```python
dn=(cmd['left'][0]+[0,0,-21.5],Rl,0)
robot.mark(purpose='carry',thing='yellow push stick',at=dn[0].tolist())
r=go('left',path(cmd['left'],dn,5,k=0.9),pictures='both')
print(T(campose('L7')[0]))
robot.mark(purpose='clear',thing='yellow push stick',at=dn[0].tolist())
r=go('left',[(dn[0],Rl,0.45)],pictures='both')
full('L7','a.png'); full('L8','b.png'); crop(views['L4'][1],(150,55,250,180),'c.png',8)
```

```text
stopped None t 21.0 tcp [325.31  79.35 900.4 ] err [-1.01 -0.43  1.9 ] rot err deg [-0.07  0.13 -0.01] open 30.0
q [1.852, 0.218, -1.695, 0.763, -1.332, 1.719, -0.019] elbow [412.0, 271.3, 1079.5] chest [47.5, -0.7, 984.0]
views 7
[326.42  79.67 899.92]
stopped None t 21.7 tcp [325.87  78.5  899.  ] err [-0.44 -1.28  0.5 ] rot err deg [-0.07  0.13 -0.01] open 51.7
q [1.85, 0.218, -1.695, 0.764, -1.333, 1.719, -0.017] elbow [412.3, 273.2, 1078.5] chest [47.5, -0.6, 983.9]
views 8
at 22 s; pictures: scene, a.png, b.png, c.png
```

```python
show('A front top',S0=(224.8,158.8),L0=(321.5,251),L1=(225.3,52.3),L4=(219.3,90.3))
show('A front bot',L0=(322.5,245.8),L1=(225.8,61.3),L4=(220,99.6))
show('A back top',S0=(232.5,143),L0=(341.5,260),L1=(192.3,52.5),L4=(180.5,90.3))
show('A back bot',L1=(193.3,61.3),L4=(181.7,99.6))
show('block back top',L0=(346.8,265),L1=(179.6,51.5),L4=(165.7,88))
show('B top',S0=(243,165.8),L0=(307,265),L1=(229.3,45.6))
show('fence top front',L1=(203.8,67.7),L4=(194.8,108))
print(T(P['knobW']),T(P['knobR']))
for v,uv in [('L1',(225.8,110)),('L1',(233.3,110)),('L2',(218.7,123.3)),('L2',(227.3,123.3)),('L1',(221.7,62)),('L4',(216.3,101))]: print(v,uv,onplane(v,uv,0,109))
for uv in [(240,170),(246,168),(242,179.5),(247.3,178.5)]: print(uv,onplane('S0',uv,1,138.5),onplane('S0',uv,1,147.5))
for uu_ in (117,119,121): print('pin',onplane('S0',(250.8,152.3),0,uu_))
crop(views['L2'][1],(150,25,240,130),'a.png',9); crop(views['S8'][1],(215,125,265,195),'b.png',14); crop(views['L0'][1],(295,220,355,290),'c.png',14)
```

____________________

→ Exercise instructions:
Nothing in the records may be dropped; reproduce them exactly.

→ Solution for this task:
```python
dn=(cmd['left'][0]+[0,0,-21.5],Rl,0)
robot.mark(purpose='carry',thing='yellow push stick',at=dn[0].tolist())
r=go('left',path(cmd['left'],dn,5,k=0.9),pictures='both')
print(T(campose('L7')[0]))
robot.mark(purpose='clear',thing='yellow push stick',at=dn[0].tolist())
r=go('left',[(dn[0],Rl,0.45)],pictures='both')
full('L7','a.png'); full('L8','b.png'); crop(views['L4'][1],(150,55,250,180),'c.png',8)
```

```text
stopped None t 21.0 tcp [325.31  79.35 900.4 ] err [-1.01 -0.43  1.9 ] rot err deg [-0.07  0.13 -0.01] open 30.0
q [1.852, 0.218, -1.695, 0.763, -1.332, 1.719, -0.019] elbow [412.0, 271.3, 1079.5] chest [47.5, -0.7, 984.0]
views 7
[326.42  79.67 899.92]
stopped None t 21.7 tcp [325.87  78.5  899.  ] err [-0.44 -1.28  0.5 ] rot err deg [-0.07  0.13 -0.01] open 51.7
q [1.85, 0.218, -1.695, 0.764, -1.333, 1.719, -0.017] elbow [412.3, 273.2, 1078.5] chest [47.5, -0.6, 983.9]
views 8
at 22 s; pictures: scene, a.png, b.png, c.png
```

```python
show('A front top',S0=(224.8,158.8),L0=(321.5,251),L1=(225.3,52.3),L4=(219.3,90.3))
show('A front bot',L0=(322.5,245.8),L1=(225.8,61.3),L4=(220,99.6))
show('A back top',S0=(232.5,143),L0=(341.5,260),L1=(192.3,52.5),L4=(180.5,90.3))
show('A back bot',L1=(193.3,61.3),L4=(181.7,99.6))
show('block back top',L0=(346.8,265),L1=(179.6,51.5),L4=(165.7,88))
show('B top',S0=(243,165.8),L0=(307,265),L1=(229.3,45.6))
show('fence top front',L1=(203.8,67.7),L4=(194.8,108))
print(T(P['knobW']),T(P['knobR']))
for v,uv in [('L1',(225.8,110)),('L1',(233.3,110)),('L2',(218.7,123.3)),('L2',(227.3,123.3)),('L1',(221.7,62)),('L4',(216.3,101))]: print(v,uv,onplane(v,uv,0,109))
for uv in [(240,170),(246,168),(242,179.5),(247.3,178.5)]: print(uv,onplane('S0',uv,1,138.5),onplane('S0',uv,1,147.5))
for uu_ in (117,119,121): print('pin',onplane('S0',(250.8,152.3),0,uu_))
crop(views['L2'][1],(150,25,240,130),'a.png',9); crop(views['S8'][1],(215,125,265,195),'b.png',14); crop(views['L0'][1],(295,220,355,290),'c.png',14)
```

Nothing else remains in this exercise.